Although originally built “by Wall Street for Wall Street,” the ISDA is carefully designed to protect both parties in a derivative relationship, defines key terms and sets forth remedies for a non-defaulting party should the other party fail to perform. Since it is recognized across the globe as the industry-standard, engaging in swaps without the protection of the ISDA can be hazardous.

4. Determining Collateral for Counterparty Risk
Counterparty risk, or the risk that an interest rate swap provider will fail to honor its obligations in the contract, can be mitigated by holding cash or securities as collateral. Before 2008, large banks and dealers required community banks to post collateral to secure their risk but were unwilling to reciprocate. The resulting damage caused by the failure of Lehman Brothers Holdings led to a self-imposed shift in market practices, whereby collateral terms in most swap relationships today are bilateral. Community banks considering using derivatives should seize this opportunity to hold collateral as a precautionary measure for the unexpected.

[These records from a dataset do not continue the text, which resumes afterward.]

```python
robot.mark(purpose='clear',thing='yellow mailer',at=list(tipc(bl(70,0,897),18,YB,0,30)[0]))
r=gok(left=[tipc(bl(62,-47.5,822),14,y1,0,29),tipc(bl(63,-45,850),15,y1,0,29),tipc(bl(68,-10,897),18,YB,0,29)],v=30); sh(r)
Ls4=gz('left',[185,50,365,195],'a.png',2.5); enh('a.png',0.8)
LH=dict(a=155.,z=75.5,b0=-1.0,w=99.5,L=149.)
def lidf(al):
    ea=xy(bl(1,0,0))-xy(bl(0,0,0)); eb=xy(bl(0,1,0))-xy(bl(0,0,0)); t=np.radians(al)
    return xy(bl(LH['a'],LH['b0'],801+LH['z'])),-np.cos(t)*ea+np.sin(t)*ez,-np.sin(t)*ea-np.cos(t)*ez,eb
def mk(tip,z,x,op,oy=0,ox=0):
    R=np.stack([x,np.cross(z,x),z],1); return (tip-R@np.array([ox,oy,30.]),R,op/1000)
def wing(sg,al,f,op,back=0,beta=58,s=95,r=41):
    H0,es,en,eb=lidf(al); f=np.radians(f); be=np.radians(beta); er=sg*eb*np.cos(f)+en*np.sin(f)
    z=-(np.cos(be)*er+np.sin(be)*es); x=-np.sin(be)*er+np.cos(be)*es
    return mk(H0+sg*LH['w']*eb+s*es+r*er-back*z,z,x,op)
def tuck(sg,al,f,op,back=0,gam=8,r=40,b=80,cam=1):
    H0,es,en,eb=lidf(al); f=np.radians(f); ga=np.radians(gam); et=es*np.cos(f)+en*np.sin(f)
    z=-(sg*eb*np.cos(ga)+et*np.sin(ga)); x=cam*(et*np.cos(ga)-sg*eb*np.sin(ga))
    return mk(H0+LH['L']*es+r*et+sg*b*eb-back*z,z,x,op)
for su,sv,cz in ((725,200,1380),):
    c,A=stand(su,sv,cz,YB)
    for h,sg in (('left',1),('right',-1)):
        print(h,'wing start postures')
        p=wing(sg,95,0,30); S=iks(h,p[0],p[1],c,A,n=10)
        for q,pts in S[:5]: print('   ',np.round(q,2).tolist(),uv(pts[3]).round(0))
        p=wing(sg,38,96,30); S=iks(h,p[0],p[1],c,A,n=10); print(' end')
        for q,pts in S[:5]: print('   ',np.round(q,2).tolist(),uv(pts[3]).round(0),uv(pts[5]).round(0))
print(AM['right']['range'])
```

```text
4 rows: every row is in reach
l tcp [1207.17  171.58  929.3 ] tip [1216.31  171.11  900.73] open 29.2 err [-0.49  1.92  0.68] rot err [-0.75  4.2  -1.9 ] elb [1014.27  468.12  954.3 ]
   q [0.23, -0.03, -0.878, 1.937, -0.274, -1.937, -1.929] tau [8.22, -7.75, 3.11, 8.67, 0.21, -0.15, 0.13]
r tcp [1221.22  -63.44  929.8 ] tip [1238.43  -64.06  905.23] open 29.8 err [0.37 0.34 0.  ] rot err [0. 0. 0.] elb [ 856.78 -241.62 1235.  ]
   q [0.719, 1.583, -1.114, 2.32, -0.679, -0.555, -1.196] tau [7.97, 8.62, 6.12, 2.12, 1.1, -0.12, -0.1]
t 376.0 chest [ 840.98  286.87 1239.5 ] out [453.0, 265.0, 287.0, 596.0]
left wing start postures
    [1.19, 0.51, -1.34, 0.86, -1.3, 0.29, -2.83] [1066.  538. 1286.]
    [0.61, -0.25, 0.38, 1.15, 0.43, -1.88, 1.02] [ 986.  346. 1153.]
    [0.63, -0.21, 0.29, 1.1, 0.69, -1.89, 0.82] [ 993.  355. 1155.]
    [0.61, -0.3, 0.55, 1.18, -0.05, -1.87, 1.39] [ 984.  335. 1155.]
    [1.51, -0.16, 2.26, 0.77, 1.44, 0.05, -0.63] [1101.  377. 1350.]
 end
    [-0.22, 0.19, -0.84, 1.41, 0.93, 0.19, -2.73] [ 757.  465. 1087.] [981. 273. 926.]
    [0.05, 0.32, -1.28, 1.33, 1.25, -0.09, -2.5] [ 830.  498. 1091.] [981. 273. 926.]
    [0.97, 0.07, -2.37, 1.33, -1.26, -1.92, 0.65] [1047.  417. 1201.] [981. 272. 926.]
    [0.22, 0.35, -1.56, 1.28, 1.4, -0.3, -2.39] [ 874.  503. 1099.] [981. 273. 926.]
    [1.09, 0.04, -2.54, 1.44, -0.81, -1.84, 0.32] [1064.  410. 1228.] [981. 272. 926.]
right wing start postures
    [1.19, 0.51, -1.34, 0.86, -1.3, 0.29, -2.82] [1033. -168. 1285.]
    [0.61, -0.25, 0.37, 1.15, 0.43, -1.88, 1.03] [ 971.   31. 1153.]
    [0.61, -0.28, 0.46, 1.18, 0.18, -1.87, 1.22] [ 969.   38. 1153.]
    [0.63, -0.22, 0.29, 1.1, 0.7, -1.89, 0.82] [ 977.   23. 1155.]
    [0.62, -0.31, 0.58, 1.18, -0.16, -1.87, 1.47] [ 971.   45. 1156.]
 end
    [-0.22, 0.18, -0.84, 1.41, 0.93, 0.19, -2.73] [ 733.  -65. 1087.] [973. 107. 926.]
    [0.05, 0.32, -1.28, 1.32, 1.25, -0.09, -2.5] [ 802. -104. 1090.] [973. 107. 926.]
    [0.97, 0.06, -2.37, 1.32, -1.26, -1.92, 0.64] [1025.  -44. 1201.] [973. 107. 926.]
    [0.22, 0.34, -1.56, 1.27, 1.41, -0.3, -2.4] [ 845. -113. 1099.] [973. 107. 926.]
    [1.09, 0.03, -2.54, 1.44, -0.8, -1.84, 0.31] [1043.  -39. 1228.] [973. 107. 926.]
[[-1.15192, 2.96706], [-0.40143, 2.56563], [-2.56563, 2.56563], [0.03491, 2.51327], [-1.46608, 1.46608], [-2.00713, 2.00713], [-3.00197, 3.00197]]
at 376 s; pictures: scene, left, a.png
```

5. Utilizing Hedge Accounting
Embracing the recently updated hedge accounting standard is the final key to reducing the risk and volatility associated with these tools. With recent changes, the Financial Accounting Standards Board has succeeded in delivering what it promises on the cover of its now-mandatory update to ASC 815: “Targeted Improvements to Accounting for Hedging Activities.” One key improvement that helps protect community banks is the added ability to hedge portfolios of fixed-rate assets. That, when paired with more flexibility in application, has transformed hedge accounting from foe to friend for banks.

By taking heed of these five safety tips, community banks and their boards of directors can confidently consider adding interest rate derivatives to their risk management tool kits.